Bowe Bergdahl. (photo: Esquire)

The Bergdahl Chronicles: Welcome Home, Creep
By Charles Pierce, Esquire
03 June 14
ver at the intersection of Unemployable Boulevard and Legacy Hire Way, the kidz and their recess monitors are busily fashioning a yellow ribbon into a noose for Bowe Bergdahl, whom they congratulate for being home so that they can calumnize him, his family, his service, and the president who got him here.
Here comes walking bowl of froth Andrew McCarthy, who has taken a break from looking for mullahs in the icebox to call for the president's impeachment for the crime of being black and acting like a president. Andy also has a book for you to bulk-buy...er...purchase, so you know where he's headed.
The problem in this instance, however, is two-fold. First, there is the now-familiar hypocrisy point. Throughout the Bush administration, when the president relied on his constitutional authority to override congressional restrictions on his wartime surveillance authority and control over enemy combatants, the Left, including then-Senator Obama and many of the lawyers now working in his administration, screamed bloody murder. Some even suggested that he should be impeached for violating the FISA statute. President Obama, of course, is now doing the same thing he and his allies previously condemned. As I contend in Faithless Execution, he is doing it far more sweepingly and systematically than Bush, whose statutory violations occurred in the context of his incontestable war powers and were strongly supported by judicial precedents.
The last sentence is the tell. If the current president, whom McCarthy would like to impeach, is doing the same things that his predecessor did, and his predecessor's "statutory violations" -- which is a nice way of saying, "crimes" -- were exercises in "incontestable war powers" and "strongly supported" by judicial precedents, then what's the problem? Are the "war powers" less "incontestable" because it is the current president who is exercising them? Are the precedents less valid? And if McCarthy is admitting that C-Plus Augustus "violated the FISA statute" -- which is a nice way of saying, "broke the law" -- then I believe we have reached the grand finale of the ongoing conservative effort to throw the Avignon Presidency completely overboard. But that's not the point Andrew has come here to make.

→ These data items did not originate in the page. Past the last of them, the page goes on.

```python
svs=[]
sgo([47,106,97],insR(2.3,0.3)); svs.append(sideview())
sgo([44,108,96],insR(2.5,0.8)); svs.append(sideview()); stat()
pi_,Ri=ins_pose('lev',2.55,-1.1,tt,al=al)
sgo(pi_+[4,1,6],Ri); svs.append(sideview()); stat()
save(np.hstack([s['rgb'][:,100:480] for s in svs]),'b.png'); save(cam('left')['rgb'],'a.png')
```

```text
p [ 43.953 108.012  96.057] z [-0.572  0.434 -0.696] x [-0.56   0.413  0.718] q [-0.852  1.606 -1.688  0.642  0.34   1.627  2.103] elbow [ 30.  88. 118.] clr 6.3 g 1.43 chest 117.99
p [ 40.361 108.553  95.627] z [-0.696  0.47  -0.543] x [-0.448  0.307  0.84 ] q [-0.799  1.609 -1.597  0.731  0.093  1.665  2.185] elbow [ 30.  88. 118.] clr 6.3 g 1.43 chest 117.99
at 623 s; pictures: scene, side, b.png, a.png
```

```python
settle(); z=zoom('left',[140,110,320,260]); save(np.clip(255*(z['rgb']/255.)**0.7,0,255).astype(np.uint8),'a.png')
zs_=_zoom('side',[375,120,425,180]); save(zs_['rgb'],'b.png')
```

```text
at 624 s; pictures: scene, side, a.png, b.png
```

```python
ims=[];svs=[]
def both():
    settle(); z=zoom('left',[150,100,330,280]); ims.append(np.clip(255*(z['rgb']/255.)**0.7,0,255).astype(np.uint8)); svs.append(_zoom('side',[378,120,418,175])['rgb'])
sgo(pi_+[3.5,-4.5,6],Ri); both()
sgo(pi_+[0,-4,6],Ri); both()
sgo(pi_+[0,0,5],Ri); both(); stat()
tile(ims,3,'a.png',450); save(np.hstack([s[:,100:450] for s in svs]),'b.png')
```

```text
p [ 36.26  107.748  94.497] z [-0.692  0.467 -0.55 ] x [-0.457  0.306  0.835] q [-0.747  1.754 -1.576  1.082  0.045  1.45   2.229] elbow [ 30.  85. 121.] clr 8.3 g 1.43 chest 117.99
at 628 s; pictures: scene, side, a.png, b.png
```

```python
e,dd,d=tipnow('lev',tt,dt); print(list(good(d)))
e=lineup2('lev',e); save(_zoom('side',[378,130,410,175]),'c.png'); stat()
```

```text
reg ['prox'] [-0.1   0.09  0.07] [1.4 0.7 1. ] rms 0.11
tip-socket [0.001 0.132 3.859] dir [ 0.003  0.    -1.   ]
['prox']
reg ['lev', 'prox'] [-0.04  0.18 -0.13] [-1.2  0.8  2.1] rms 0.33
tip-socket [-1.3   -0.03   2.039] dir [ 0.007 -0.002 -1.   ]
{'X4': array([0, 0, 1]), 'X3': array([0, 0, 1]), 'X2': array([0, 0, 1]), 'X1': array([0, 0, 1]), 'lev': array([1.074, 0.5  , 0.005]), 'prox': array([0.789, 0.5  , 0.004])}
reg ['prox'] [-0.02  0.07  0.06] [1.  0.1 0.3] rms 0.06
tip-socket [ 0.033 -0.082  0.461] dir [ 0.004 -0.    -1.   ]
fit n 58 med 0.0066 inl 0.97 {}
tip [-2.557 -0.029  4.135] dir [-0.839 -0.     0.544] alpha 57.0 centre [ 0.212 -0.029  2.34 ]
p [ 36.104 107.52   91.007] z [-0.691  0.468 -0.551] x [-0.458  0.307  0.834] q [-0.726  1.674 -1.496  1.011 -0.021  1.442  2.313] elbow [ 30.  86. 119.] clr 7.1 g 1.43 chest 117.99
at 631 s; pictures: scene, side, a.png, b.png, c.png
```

As I demonstrate in Faithless Execution, high crimes and misdemeanors are not primarily statutory offenses. They are the political wrongs of high public officials-the president, in particular-in whom great public trust is reposed. When the commander-in-chief replenishes the enemy at a time when (a) the enemy is still attacking our forces and (b) the commander-in-chief has hamstrung our forces with unconscionable combat rules-of-engagement that compromise their ability to defend themselves, that is a profound dereliction of duty.
This is the same nutty theory that Ann Coulter proposed as regards to Bill Clinton when she argued, in her mendacious study of the impeachment provisions of the Constitution, that George H.W. Bush theoretically could have been impeached for raising taxes after having promised in his acceptance speech that he would not. This is an attempt to add the grounds for impeachment the same "maladministration"offenses that were specifically rejected by the boys in Philadelphia, who realized that "maladministration" could mean almost anything, that it would render the president into little more than a prime minister, and that it essentially defined the grounds for impeachment as "we have the votes in the House Of Representatives to do anything." By McCarthy's standards, FDR could have been impeached for signing the agreement at Yalta, or LBJ for calling for a bombing halt in his farewell address, and let's not even mention Iran-Contra lest Andrew evaporate entirely.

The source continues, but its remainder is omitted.